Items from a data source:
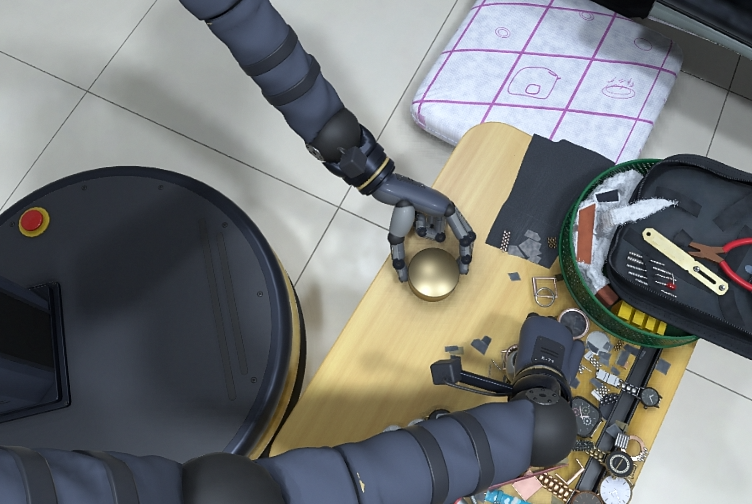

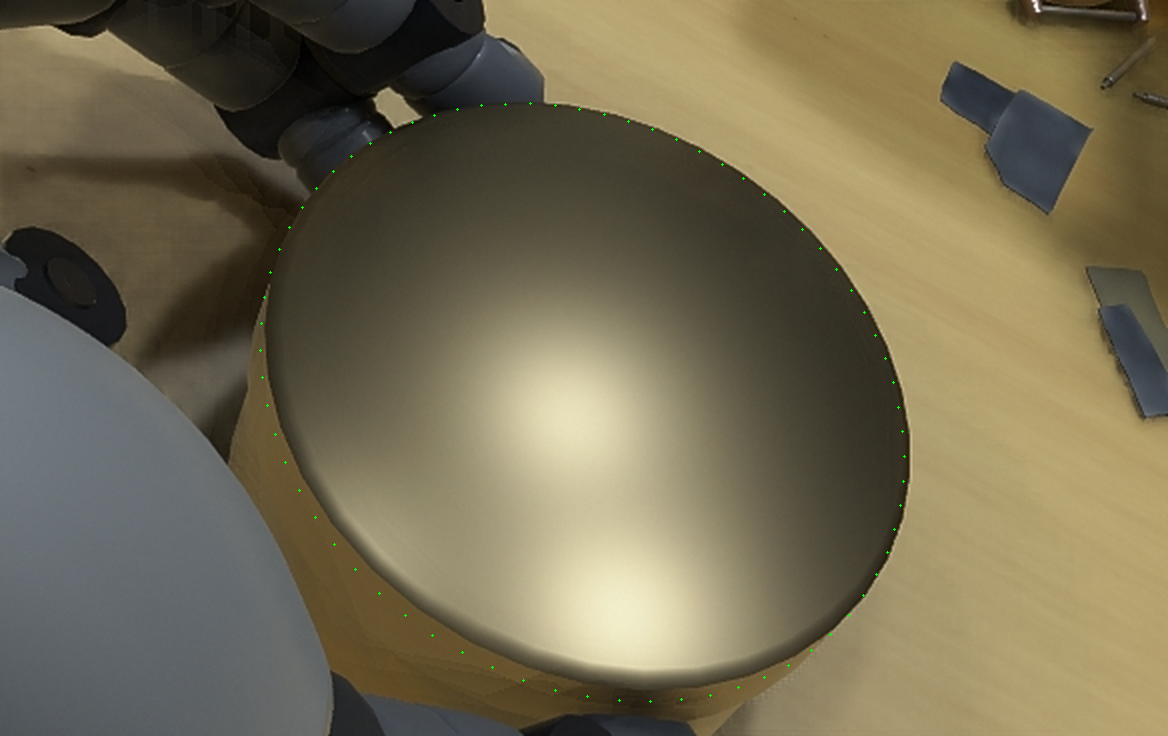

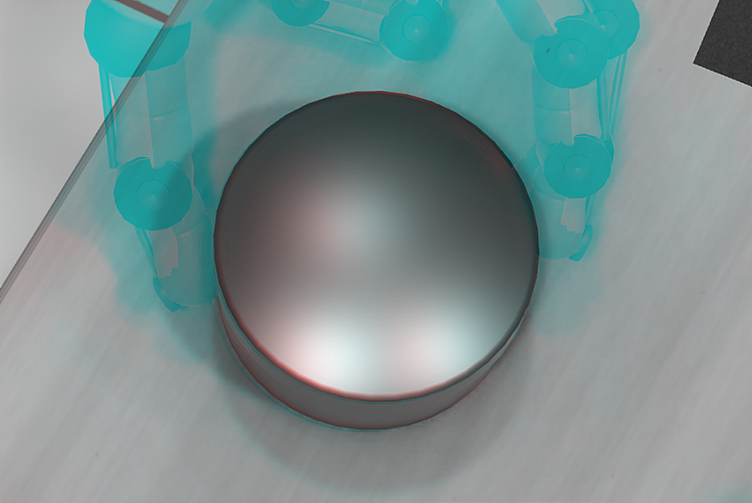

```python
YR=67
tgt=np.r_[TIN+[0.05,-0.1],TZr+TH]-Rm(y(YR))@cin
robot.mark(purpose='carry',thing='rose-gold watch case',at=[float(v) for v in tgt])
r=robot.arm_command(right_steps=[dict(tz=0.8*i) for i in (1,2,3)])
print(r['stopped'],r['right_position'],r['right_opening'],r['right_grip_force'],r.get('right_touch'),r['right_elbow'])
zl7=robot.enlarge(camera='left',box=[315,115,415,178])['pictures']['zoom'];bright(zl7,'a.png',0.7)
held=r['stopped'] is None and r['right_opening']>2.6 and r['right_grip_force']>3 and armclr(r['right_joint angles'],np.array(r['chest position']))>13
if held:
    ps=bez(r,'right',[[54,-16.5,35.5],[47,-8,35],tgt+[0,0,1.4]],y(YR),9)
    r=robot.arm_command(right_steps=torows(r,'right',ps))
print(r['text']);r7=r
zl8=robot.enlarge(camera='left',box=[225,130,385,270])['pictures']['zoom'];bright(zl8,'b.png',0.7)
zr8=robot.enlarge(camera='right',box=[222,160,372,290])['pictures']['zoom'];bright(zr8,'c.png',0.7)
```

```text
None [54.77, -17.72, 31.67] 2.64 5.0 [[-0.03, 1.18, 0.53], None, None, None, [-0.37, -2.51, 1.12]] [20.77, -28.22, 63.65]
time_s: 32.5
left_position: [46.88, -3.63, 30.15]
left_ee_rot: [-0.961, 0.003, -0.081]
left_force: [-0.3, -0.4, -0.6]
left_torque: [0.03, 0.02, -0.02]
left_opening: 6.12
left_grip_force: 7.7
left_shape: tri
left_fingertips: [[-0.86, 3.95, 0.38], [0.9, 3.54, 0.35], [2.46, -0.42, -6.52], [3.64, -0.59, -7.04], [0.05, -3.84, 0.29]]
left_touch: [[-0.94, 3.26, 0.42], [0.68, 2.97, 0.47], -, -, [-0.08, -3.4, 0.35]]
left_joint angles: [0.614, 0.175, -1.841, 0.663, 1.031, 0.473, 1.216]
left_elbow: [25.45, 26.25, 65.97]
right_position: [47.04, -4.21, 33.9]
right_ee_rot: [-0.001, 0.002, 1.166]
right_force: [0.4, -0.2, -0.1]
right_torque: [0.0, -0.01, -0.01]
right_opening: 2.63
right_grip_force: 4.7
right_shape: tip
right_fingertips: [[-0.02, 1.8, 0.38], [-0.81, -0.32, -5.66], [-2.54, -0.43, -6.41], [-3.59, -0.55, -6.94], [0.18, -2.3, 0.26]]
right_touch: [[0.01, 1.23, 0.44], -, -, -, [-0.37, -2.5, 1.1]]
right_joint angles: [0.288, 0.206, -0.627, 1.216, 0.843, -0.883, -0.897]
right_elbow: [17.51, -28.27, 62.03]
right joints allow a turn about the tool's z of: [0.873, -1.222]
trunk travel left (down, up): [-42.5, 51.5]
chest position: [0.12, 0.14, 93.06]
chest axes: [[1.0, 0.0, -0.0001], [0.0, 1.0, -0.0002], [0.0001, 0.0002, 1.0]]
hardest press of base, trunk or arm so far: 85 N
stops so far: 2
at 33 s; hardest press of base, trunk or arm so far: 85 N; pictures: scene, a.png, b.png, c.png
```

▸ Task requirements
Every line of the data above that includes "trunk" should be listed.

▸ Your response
trunk travel left (down, up): [-42.5, 51.5]
hardest press of base, trunk or arm so far: 85 N
at 33 s; hardest press of base, trunk or arm so far: 85 N; pictures: scene, a.png, b.png, c.png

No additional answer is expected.